Notadamente a pessoa com deficiência, mas especificadamente as pessoas acometidas com deficiências visuais, na fala ou motora, são as que enfrentam maiores dificuldade para realizar estas atividades do dia a dia, quando estas não são completamente inviabilizadas pelas barreiras existentes.

Dallari (2004) entende que os seres humanos vivem juntos, não apenas porque escolheram esse modo de vida, mas porque a vida em sociedade é uma necessidade da natureza humana.  Estas necessidades podem ser tanto de natureza material como roupas, alimentos, moradia, como de ordem psicológica, como o afeto, amar e sentir-se amada, atenção etc.
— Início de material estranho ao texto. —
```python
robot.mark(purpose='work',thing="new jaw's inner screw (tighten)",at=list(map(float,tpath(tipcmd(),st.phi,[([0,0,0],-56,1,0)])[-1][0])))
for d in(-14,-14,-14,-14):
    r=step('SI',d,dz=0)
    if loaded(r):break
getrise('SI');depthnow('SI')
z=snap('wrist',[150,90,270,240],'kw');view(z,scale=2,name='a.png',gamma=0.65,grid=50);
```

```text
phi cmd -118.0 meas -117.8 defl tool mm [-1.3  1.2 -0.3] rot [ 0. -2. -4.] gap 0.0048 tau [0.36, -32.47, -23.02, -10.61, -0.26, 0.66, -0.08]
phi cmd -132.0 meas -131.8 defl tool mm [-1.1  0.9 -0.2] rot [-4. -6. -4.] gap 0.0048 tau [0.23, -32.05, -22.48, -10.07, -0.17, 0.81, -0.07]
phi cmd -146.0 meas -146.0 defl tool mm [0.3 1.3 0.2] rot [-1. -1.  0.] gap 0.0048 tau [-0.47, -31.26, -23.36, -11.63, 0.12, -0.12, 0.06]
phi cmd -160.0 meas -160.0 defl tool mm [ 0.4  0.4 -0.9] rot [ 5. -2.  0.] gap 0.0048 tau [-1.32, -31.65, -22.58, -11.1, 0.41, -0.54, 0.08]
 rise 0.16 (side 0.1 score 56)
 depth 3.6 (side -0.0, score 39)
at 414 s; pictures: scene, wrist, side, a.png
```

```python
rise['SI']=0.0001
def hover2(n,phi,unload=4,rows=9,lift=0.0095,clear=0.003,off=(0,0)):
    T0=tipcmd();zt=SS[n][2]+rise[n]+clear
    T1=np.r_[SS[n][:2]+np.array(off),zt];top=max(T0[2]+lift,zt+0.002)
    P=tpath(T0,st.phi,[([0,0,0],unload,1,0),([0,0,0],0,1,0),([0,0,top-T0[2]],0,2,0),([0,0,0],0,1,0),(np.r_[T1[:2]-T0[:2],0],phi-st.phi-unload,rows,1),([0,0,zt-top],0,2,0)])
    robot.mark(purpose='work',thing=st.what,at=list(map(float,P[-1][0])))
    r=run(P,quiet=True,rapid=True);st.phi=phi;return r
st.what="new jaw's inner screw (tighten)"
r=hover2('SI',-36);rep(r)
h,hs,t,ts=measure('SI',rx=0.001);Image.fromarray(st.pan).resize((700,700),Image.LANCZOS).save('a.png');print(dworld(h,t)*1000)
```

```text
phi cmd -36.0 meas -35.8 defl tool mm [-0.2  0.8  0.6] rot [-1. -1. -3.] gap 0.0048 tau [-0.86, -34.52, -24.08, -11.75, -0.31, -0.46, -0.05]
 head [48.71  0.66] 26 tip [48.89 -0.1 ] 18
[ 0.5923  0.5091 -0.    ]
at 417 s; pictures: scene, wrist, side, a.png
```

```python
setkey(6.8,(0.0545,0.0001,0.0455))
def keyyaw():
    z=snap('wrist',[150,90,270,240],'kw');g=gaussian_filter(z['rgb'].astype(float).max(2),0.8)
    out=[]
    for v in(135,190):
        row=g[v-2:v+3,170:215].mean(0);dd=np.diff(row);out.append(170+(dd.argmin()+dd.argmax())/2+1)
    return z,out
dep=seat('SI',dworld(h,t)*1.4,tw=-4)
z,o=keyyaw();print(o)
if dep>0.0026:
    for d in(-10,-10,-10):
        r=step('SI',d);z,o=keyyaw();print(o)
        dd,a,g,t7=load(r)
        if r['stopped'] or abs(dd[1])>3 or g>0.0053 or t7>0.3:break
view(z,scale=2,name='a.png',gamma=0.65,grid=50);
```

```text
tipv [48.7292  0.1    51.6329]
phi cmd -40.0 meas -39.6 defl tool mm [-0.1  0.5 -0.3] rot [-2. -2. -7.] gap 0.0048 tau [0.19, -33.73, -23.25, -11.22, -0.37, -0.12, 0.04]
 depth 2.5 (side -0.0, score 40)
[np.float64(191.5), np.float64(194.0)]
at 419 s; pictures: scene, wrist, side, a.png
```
Participar da sociedade de consumo é estar apto a praticar os atos que a compõem: comprar, vender ou utilizar serviços por conta própria, em igualdade de condições. Em seu artigo inaugural a Lei Brasileira de Inclusão – LBI, assevera que o seu principal objetivo é promover, em condições de igualdade, o exercício dos direitos e das liberdades fundamentais por pessoa com deficiência, visando a sua inclusão social e cidadania.

O processo de inclusão das pessoas com deficiência não se resume somente ao direito ao trabalho, à educação, ou acesso aos órgãos públicos, mas engloba todos os aspectos da vida moderna, inclusive os que eventualmente surgirem em virtude de avanços tecnológicos.

Observa-se que na última década houve diversos avanços no processo inclusivo, mas ainda existem situações que requerem um olhar atento, especialmente quando se fala em sociedade de consumo, como o fato de ser quase nula nas gôndolas dos supermercados produtos com linguagem braile em seus rótulos, para que o cidadão cego possa identificar o que está comprando e seus ingredientes. Semelhantemente, um cidadão que seja surdo-mudo e utilize a linguagem brasileira de sinais – LIBRAS, dificilmente conseguirá se comunicar com um atendente ou caixa de supermercado por falta de preparo do funcionário, assim como um cidadão que use cadeira de rodas consegue alcançar um produto no topo da prateleira quando na verdade deveria existir uma pessoa para auxiliá-lo desde o momento que adentra no estabelecimento comercial.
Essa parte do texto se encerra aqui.